Hello my fellow DSPers!
I was hoping someone could shed some light on a part of an assignment I have for a dsp module, I've been stuck on this particular part for two weeks now and can't see what I'm doing wrong.
I'll explain what I have so far,
If you refer to the image below you can see the system. h(n) is the Wiener filter. I have to come up with the optimum Wiener filter and then implement it in matlab for the 3 types of solution, FIR, IIR Causal and IIR non Causal. FIR was fine, but the IIR non-causal part I am having problems with.
n1 AND s1 are gaussian noise 0 mean unity Variance.
The transfer functions of these can be seen below. n is the noise to our signal s and these make our observed signal x. We are trying to get the minimum square error between s^ and s.
For the IIR non causal case the optimum Wiener filter can be described as the
Cross Power Spectral Density of s with x over the spectral power density of x with x. So Ssx/Sxx.
This can be re written as Sss/(Sss+Snn). Since many things aren't correlated.
Spectral Power density of s can be written as Sss=P(z)P(z^-1). and Snn can be written as Snn=G(z)G(z^-1). When I sub these answers into the equation Sss/(Sss+Snn) for the optimum filter I get zeros at 0.1 and 10 and poles at 0.4006+0.272i, 0.4006-0.272i, 1.709-1.16i, 1.709+1.16i .
This has non stable response and it can't be implemented. It goes against what a Wiener Filter is so I think I made a mistake somewhere.
I hope this isn't too much hassle for someone to have a quick gander and see if they spot something, experience helps a lot in dsp :) ,
Thanks a lot, David.
Go back and review the relationship between causality and stability.
A rough definition of stability for an IIR filter is that all of its modes diminish to zero as time goes to infinity. "Mode" in this case pretty much means "response of a pole".
For a causal filter, this means that each pole (in the z domain) must have an absolute value strictly less than one, because d^n goes to zero as n goes to positive infinity if and only if |d| < 1.
For a non-causal filter, time goes backwards. Stability is determined if each pole's response goes to zero as time gets more and more negative. For this to happen, the pole's absolute value must be strictly greater than one -- which is exactly the indicator of instability in a causal filter.
You should review your material up to this point -- if you're need to implement a "non-causal" filter (of any sort), then you are in one of two situations:
- You're working on "offline" data
- You're screwed
If your situation is 2, then change the game.
If your situation is 1, then make a time-reversed version of the non-causal filter, and run it "in reverse" over the data. This is a fairly standard thing to do in offline data analysis.
I'll give that a shot, I am indeed working on offline data.
I didn't know that about stability for a non-causal filter :D .
Thanks for the fast reply and best wishes.
I dimly recall that Matlab has a one-step filter that does this -- it finds all the poles and zeros, puts the unstable one into the "non-causal" filter, runs the causal filter forward and the "non-causal" one backwards, and you're done.

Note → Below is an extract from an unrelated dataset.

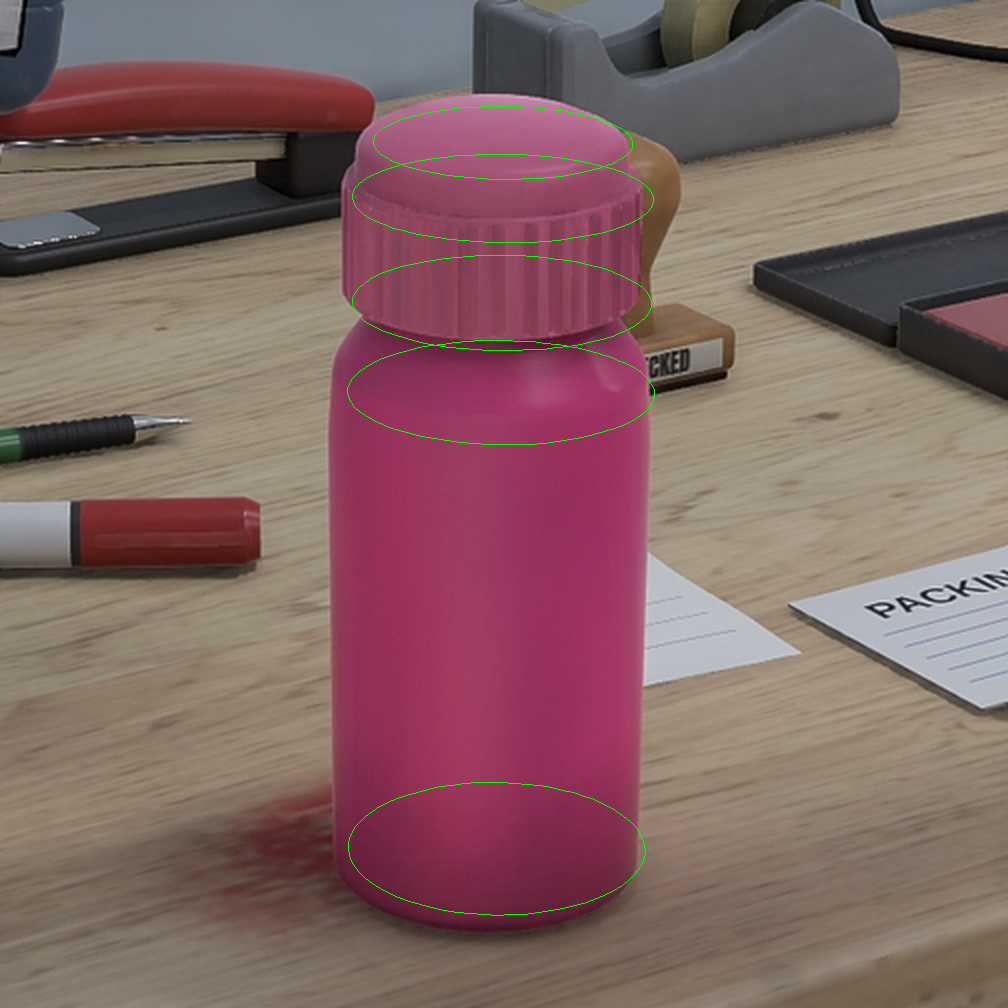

But I use Scilab, so I can't tell you more. It may be worth a bit of spelunking in the help files.
OTOH, if you're a student, it's probably worth making sure that you know how to do it by hand, to deepen your knowledge of signal processing theory.

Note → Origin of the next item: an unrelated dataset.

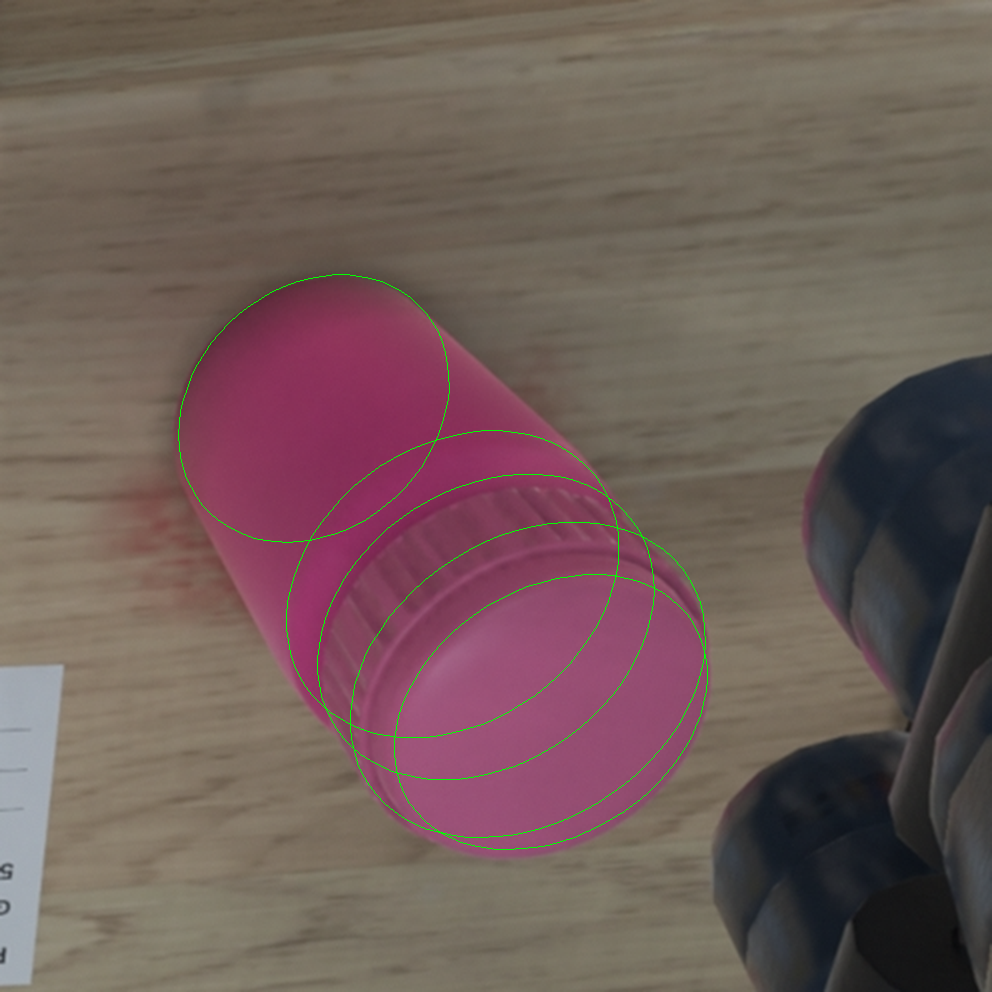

I don't work with Weiner filters (pronounced as "veener", not "weener.") But I did try to repeat your polynomial algebra. Here are my results:
As you see, I obtained the same z-domain pole/locations as you did. So that tells us your polynomial algebra is probably correct and your filter is indeed unstable. So now you have to figure out if; (1) your result is the correct answer to your problem, or (2) the theory as you stated it in your question is incorrect.